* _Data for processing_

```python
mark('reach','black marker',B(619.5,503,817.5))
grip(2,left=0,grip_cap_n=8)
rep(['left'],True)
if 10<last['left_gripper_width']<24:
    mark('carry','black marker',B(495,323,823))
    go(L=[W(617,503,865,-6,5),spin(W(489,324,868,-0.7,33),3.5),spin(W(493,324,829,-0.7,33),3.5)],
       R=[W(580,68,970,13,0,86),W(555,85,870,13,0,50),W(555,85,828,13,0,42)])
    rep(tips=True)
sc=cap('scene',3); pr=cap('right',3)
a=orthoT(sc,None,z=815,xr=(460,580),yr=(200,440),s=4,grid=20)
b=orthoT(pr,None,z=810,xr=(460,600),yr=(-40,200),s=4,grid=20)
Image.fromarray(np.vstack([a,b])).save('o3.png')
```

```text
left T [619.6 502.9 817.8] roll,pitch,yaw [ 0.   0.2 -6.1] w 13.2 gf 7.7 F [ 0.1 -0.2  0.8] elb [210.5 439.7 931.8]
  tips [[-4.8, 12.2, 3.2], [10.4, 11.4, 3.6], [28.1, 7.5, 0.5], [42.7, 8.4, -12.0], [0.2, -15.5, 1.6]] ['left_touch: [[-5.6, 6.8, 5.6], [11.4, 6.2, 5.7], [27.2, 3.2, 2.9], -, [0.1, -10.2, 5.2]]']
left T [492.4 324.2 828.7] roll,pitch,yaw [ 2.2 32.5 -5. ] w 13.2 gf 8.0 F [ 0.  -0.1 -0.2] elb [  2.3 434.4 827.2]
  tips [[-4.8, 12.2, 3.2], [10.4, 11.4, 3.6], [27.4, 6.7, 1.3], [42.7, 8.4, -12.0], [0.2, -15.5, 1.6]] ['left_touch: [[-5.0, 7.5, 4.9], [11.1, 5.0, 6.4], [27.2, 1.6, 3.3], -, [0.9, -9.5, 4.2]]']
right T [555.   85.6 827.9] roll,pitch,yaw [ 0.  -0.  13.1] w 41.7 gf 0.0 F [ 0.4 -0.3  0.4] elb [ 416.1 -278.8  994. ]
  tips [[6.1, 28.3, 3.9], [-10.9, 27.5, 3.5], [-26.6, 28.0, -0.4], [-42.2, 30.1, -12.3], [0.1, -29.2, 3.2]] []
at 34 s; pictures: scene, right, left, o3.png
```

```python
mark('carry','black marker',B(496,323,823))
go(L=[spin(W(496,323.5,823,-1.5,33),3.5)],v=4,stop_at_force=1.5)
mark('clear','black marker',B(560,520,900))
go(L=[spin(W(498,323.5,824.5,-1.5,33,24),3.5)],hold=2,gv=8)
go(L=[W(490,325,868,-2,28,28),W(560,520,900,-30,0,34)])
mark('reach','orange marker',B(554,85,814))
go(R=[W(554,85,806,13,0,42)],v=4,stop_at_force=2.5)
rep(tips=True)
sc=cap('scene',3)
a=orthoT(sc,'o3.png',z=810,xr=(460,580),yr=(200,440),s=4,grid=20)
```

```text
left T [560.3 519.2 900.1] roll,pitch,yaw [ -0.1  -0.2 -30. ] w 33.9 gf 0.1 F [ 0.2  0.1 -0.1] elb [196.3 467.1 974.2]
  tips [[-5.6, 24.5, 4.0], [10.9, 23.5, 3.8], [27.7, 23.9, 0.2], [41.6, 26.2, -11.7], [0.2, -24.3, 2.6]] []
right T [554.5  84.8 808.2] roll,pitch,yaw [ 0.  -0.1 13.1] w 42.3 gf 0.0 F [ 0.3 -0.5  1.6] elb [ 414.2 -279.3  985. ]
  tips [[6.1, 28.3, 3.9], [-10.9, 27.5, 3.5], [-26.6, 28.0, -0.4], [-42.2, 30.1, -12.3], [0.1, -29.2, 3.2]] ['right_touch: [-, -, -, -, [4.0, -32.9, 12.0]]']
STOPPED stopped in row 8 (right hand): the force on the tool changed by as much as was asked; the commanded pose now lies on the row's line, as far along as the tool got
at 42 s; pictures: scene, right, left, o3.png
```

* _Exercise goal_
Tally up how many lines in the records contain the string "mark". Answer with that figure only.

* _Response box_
5